Anda pernah melakukan posting Twitter tentang keluhan kesehatan Anda? Ternyata Anda tidak sendirian. Sebagian besar pengguna Twitter di seluruh dunia pernah melakukan hal yang sama. Dan hal ini dijadikan subjek penelitian oleh ilmuwan komputer di Universitas John Hopkins Amerika Serikat seperti yang dilaporkan pada socialmediatoday.com. Mereka berharap dapat menemukan issue baru tentang kesehatan masyarakat yang diwakilkan oleh para pengguna Twitter ini. Dan ternyata ada fakta-fakta menarik yang mereka temukan dari hasil penelitiannya.

Berdasarkan data sebanyak hampir 1,5 juta posting Twitter yang mereka pelajari – seluruhnya berhubungan dengan kesehatan pengguna Twitter selama tahun 2009 dan 2010 – mereka  menemukan bahwa pada umumnya, orang-orang melakukan diagnosa dan perawatan sendiri saat mereka sakit yang kebanyakan tidak tepat. Hingga akhirnya mereka memutuskan untuk mengkonsumsi obat yang juga tidak benar dan tidak sesuai dengan penyakit mereka.

“Twitter menunjukkan adanya kesalahpahaman medis yang serius. Kami menemukan beberapa orang mem-posting bahwa mereka mengkonsumsi antibiotik untuk menyembuhkan flu mereka. Akan tetapi antibiotik tidak menyembuhkan flu, yang disebabkan oleh virus, dan perilaku ini justru berkontribusi pada masalah resistensi antibiotik yang lebih besar.” kata Michael J. Paul, seorang mahasiswa PhD yang ikut membantu penelitian ini.

Anda bisa bayangkan, para pengguna Twitter cenderung mengobati keluhan penyakit mereka dengan sarana penyembuhan yang tidak tepat, dan mempostingnya di Twitter.
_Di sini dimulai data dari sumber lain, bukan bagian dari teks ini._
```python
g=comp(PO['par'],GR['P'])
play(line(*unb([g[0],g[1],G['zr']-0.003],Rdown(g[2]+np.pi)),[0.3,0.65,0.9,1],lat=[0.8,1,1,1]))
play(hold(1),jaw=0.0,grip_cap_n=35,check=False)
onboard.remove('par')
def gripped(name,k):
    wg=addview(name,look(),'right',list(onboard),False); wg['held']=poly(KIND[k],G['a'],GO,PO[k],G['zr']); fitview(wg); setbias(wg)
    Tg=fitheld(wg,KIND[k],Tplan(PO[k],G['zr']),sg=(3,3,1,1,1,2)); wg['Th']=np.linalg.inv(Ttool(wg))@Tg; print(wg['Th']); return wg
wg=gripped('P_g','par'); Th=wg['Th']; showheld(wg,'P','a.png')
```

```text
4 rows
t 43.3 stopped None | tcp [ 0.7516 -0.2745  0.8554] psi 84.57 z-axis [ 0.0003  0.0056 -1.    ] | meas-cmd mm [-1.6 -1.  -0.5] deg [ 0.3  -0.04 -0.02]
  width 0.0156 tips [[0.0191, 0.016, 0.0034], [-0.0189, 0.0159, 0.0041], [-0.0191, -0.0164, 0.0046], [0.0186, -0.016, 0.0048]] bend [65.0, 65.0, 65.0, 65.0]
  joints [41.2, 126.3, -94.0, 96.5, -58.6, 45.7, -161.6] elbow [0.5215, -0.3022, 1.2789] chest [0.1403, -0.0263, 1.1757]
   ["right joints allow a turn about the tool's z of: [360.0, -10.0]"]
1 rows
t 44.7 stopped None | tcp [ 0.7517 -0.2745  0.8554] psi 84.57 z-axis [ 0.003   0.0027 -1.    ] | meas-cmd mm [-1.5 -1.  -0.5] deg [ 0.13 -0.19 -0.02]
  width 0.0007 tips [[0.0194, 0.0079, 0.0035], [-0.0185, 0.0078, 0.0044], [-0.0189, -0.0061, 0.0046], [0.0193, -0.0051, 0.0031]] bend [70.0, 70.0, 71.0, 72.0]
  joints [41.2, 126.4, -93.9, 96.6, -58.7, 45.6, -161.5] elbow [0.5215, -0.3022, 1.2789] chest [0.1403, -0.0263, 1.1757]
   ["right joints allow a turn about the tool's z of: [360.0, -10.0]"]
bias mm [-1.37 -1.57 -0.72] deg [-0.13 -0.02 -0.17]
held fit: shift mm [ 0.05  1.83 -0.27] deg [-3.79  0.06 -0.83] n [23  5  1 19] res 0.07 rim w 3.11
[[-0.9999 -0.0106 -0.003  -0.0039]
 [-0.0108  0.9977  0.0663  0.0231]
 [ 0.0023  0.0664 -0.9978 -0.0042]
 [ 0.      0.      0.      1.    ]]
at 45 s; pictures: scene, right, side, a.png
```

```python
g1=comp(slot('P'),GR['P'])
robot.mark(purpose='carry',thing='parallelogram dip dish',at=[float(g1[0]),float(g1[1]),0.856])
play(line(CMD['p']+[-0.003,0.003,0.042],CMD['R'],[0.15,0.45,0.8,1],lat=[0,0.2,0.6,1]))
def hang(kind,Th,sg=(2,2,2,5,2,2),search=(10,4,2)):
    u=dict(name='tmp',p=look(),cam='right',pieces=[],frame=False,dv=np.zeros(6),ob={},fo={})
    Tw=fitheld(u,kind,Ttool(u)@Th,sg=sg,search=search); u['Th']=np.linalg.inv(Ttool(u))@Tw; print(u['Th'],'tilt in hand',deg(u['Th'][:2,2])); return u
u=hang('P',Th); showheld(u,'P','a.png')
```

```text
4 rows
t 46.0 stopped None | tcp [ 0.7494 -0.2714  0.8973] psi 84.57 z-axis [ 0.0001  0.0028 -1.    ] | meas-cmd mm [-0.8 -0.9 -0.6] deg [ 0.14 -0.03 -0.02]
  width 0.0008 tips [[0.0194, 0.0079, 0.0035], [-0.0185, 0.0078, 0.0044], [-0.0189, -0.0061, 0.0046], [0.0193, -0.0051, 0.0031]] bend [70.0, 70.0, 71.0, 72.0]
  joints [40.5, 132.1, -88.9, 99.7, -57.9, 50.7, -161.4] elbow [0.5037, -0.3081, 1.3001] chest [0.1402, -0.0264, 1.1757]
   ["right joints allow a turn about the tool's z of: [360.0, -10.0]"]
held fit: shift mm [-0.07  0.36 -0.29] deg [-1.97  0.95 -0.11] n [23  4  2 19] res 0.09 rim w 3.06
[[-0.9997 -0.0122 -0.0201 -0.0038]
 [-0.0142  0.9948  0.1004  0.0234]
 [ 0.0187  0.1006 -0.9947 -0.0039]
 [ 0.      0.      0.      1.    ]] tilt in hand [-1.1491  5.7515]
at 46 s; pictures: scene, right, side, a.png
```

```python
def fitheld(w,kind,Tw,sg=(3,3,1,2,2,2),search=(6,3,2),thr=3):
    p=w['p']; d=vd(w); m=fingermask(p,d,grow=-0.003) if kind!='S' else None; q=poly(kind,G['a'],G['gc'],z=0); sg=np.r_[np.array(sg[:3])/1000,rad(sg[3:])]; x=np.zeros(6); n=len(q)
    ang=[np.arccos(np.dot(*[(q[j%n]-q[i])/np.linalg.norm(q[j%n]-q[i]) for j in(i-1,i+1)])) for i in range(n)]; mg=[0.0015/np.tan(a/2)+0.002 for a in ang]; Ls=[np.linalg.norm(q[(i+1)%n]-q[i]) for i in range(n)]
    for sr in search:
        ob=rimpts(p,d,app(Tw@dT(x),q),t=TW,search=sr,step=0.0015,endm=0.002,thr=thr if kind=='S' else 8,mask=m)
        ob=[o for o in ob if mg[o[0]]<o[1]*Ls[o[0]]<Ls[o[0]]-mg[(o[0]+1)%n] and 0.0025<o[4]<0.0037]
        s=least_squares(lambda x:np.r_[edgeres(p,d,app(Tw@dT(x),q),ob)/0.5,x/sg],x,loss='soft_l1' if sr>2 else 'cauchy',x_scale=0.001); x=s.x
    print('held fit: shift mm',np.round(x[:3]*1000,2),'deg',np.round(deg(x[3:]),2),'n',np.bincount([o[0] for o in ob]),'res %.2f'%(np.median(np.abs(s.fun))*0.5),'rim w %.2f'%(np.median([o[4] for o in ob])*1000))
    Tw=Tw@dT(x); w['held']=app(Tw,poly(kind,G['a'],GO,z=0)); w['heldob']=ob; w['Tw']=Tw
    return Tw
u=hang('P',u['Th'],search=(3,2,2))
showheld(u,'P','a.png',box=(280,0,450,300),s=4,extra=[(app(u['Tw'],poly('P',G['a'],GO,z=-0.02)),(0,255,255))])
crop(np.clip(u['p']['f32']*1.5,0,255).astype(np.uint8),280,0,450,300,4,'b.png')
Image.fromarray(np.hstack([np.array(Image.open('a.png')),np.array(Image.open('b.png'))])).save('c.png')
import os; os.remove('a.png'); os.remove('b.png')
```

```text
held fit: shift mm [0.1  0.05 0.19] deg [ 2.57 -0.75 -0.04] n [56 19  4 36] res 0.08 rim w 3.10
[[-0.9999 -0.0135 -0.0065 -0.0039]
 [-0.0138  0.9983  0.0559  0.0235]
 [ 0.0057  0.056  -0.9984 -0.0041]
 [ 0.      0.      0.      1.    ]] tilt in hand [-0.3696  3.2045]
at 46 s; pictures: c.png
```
Bagaimana jika ada pembaca posting yang meyakini dan menganggap hal tersebut benar merupakan solusi yang tepat untuk diaplikasikan pada dirinya sendiri? Tentu Anda tidak ingin hal tersebut terjadi pada Anda bukan?

Jika dilakukan dengan cara yang tepat, sebenarnya media Twitter ini bisa dijadikan sumber informasi kesehatan bagi masyarakat luas, mengingat bagaimana selama ini penggunanya bisa dengan cepat berinteraksi pada topik apapun. Oleh karenanya, ini saat yang tepat bagi para dokter atau praktisi kesehatan yang berkompeten dibidangnya untuk ikut terjun dalam dunia media sosial ini untuk meluruskan penyimpangan yang mungkin terjadi dan beredar di media ini.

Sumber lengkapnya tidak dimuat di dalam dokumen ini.